Semoga bahagia. Biar aku tetap menjadi penggemar terberatmu. Hanya sekedar menggemari, buka memiliki. Kulihat Rosyad mengecup kening istrinya, lewat layar televisi. Dulu kuharap aku dan kau menjadi sepasang kekasih yang memiliki cinta sejati. Ternyata aku salah, aku dan kau mengalami cinta platolis, cinta fans pada idolanya. Di balik jaring raketmu, ada cinta dariku. Benar kata pepatah “cinta tak harus memiliki”.
*
“Tok tok tok..”, kuketuk pintu rumah tunanganku. Air mata sudah berhenti, namun mataku masih merah berkaca-kaca dan hidungku masih bengkak. Begitu ia membukakan pintu untukku, langsung kudekap tubuh Harris. Mimpi apa semalam, sudah satu setengah tahun menjalin kasih dengannya, baru sekarang kurasakan hangat peluknya. Aku memaklumi saja, karena pasti ada alasan bukan mukhrim. Krisan kuning di teras rumah Harris menjadi saksi atas semua pengaduanku. Tentu saja aku tidak bercerita tentang Rosyad. Harris mengajakku ke ruang tamunya yang serba biru. Kami duduk berdua. Kusandarkan kepalaku pada lengan Harris.

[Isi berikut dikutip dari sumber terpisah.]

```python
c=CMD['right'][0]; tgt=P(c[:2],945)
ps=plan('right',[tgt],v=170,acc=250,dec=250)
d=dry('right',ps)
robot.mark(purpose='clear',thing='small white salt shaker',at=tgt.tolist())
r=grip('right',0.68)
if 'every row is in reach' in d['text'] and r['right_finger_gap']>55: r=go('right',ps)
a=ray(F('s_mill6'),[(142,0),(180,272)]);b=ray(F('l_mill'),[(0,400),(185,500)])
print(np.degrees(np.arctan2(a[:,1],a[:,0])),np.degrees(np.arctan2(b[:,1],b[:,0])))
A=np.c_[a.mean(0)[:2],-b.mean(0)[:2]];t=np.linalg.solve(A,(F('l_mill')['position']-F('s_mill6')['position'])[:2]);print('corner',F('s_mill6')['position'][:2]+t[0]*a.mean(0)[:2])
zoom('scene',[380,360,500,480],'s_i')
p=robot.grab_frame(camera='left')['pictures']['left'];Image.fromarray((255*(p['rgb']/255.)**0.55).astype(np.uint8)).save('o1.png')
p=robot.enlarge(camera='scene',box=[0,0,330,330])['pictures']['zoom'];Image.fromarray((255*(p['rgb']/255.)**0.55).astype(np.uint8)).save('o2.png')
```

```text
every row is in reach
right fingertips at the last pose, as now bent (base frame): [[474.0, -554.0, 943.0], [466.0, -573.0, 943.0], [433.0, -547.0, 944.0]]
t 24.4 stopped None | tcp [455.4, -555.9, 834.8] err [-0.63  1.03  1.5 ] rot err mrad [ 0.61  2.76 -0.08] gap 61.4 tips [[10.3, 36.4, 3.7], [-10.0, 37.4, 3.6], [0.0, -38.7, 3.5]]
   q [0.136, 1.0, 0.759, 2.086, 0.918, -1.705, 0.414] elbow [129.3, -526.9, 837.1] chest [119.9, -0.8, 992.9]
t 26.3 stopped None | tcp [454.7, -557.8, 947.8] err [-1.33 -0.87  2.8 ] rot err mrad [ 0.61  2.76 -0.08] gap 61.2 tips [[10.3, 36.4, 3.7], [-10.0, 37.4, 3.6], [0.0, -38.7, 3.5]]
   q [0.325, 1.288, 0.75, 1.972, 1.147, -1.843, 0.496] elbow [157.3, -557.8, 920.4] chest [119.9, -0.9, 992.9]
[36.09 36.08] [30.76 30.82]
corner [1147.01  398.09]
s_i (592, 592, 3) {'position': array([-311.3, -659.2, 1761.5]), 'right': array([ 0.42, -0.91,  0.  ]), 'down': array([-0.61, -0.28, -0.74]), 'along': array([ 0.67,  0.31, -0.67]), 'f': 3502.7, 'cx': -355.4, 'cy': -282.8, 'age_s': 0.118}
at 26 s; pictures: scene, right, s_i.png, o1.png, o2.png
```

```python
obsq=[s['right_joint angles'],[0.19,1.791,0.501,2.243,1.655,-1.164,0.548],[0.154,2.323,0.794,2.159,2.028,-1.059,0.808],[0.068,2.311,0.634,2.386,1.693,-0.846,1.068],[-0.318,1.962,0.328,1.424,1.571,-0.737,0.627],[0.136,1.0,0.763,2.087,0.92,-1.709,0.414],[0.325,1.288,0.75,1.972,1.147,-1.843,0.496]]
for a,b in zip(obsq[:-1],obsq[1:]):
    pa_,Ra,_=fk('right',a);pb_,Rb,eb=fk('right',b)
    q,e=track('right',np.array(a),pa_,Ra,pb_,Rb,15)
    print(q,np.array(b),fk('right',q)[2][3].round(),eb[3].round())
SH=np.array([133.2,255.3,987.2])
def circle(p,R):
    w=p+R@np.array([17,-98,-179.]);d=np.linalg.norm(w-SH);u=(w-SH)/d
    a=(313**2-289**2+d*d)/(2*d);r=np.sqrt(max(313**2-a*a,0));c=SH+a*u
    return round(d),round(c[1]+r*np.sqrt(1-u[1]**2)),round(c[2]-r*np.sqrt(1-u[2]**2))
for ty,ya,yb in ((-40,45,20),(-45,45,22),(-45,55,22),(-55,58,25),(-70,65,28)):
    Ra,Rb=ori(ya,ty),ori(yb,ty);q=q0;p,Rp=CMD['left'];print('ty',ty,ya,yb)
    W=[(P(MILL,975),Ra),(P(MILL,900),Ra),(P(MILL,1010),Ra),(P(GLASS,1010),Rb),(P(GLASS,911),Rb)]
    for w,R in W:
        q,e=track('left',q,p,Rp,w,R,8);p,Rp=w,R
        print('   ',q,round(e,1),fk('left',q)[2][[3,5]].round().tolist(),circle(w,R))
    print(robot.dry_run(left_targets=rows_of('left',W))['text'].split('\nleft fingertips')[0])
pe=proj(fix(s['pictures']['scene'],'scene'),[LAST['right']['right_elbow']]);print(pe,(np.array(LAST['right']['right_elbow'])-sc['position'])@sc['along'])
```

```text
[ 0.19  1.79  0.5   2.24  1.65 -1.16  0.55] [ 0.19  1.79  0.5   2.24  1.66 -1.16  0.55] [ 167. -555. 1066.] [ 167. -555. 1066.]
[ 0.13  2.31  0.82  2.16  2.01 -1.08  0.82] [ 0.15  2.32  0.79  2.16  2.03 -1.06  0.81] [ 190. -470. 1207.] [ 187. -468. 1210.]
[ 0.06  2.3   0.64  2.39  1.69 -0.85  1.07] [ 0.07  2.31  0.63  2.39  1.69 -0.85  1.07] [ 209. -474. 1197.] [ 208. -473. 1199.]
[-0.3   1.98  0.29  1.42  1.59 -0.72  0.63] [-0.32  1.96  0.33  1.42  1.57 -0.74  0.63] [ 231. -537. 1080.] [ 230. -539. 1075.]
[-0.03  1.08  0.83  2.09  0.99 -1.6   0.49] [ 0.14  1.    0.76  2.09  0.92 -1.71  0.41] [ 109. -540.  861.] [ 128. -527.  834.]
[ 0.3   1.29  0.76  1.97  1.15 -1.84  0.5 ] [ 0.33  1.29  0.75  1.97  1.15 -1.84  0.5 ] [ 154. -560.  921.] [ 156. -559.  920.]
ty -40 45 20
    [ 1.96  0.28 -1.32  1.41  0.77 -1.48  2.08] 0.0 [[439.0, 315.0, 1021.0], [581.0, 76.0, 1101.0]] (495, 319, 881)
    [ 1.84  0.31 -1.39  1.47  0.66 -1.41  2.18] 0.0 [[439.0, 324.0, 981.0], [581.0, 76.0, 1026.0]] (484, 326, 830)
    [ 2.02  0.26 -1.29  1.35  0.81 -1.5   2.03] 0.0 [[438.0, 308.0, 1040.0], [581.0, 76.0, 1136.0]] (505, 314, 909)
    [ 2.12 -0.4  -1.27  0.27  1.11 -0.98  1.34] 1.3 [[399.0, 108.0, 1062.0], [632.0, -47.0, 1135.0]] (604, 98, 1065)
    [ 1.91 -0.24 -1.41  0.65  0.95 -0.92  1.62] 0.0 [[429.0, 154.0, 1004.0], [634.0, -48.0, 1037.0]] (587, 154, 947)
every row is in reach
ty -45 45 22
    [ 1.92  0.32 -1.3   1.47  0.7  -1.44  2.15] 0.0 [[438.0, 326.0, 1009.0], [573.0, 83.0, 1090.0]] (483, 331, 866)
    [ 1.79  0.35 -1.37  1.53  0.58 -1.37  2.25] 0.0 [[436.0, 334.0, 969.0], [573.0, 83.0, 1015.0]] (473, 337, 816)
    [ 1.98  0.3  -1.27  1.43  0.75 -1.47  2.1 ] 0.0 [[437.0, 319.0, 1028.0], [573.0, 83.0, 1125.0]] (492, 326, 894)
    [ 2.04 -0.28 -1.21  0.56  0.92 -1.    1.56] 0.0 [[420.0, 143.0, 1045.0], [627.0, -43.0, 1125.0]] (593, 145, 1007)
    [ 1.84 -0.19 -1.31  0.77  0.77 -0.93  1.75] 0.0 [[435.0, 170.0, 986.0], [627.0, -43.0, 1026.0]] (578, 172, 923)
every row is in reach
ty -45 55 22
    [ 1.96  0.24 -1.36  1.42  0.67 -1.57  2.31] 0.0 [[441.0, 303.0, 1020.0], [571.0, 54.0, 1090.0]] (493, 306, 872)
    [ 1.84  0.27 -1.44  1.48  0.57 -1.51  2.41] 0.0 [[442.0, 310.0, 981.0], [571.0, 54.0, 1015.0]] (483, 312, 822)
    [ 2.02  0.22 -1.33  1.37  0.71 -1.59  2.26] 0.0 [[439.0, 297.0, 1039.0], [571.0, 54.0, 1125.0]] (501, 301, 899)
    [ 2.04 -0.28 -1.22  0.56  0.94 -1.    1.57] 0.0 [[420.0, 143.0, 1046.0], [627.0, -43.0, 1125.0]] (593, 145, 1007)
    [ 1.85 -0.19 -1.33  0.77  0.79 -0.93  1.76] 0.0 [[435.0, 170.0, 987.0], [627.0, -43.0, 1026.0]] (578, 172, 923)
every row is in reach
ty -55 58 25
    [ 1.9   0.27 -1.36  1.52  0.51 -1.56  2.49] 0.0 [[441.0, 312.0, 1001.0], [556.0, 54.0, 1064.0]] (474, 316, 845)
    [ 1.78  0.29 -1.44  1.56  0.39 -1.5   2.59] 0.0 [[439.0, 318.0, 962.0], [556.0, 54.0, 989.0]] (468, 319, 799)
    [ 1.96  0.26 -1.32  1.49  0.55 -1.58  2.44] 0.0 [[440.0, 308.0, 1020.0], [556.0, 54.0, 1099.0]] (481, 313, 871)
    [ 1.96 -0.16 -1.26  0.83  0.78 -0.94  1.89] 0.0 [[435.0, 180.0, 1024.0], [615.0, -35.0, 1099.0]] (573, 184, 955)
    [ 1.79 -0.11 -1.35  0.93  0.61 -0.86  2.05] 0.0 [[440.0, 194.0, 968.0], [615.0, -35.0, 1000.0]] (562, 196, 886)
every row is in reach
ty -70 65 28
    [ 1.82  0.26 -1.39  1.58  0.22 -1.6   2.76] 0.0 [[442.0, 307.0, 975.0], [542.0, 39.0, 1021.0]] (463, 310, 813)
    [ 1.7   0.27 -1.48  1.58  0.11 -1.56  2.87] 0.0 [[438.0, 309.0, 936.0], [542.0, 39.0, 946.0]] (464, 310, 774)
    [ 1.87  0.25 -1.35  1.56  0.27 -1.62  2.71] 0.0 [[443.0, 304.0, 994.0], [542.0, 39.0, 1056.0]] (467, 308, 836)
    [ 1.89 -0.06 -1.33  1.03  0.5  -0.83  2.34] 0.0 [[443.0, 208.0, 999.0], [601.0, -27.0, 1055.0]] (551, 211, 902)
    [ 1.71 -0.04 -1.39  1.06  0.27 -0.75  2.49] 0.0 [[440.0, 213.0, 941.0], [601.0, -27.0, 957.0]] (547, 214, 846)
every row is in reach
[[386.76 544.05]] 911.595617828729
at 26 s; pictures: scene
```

“Kamu kenapa ?”, suara beratnya empuk di jiwa, ia bertanya padaku bernada peduli.
“Kamu akan bersamaku selamanya, kan ?
“Tentu saja. Tapi kenapa kamu tanya begitu ?”.
“Aku takut kehilangan kamu.”
Di sampingku ada Harris, lelaki alim yang sering di sapa ustadz oleh teman-temannya. Ia setia menemaniku, tak pernah sekali pun
mengukir luka.
Maafkan aku Harris, masih ada Rosyad di benakku. Jujur saja aku tak bisa menghancurkan bayangannya. Aku tahu, mungkin dosa besar bila melirik sesuatu milik orang lain dan masih menginginkannya. Semakin berat lagi hukuman untukku bila sampai menyakitimu akibat perasaan ini.
Belasan tahun ada Rosyad di jiwaku, hingga kini umurku telah menginjak dua puluh enam. Tapi ada Harris yang akan menemaniku hingga puluhan tahun.